Apollo is the god who sits in the centre, on the navel of the
earth, and he is the interpreter of religion for all mankind.

—Plato
Republic
427B

3

TRANSFORMATION

Fire is all consuming. So easily started, so often uncontrollable in the dry, hot conditions of Greece. In the late eighth century
BC
, c. 730, fire took hold of Delphi. It spread through the small community clinging to the Parnassian hillside, leaving destruction in its wake. As the smoke ebbed away, as the charred timbers finally began to cool, and as Delphi's inhabitants began to come to terms with the extent of their loss, Delphi's precarious position in the Greek world must have felt even more fragile.
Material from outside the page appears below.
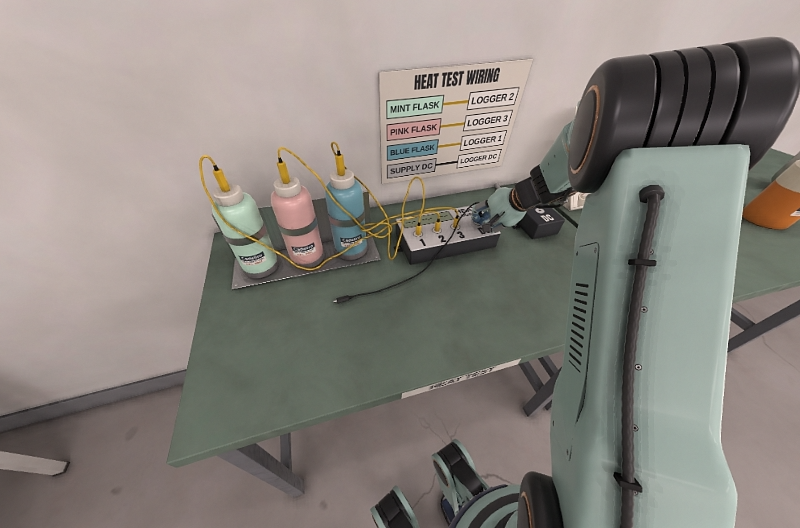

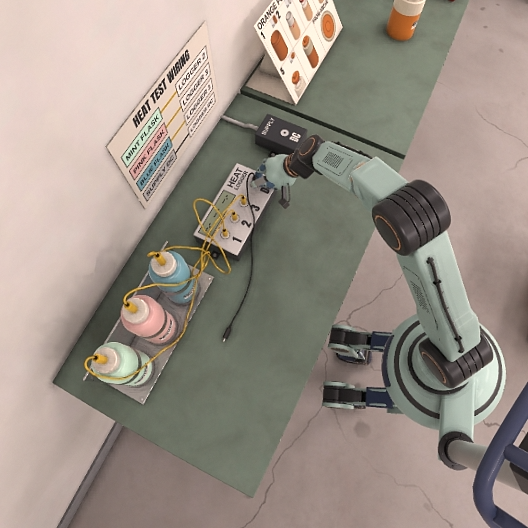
We know that the maison noire—the house recently discovered by excavators just to the east of the later temple of Apollo at Delphi—burned to the ground a second time (it definitely earned its name) in this fire.
1
The French archaeologist Jean-Marc Luce, who conducted the excavation of the maison noire, ties this destruction to the accounts in later ancient sources of a raid on Delphi by the Phlegyians, whom, according to the
Homeric Hymn to Apollo
(lines 277–80), were people from one of the places Apollo had visited as a potential home for his oracle, and were said in later sources not only to have raided but to have set fire to the temple of Apollo at Delphi (their name comes from the Greek verb “to burn”).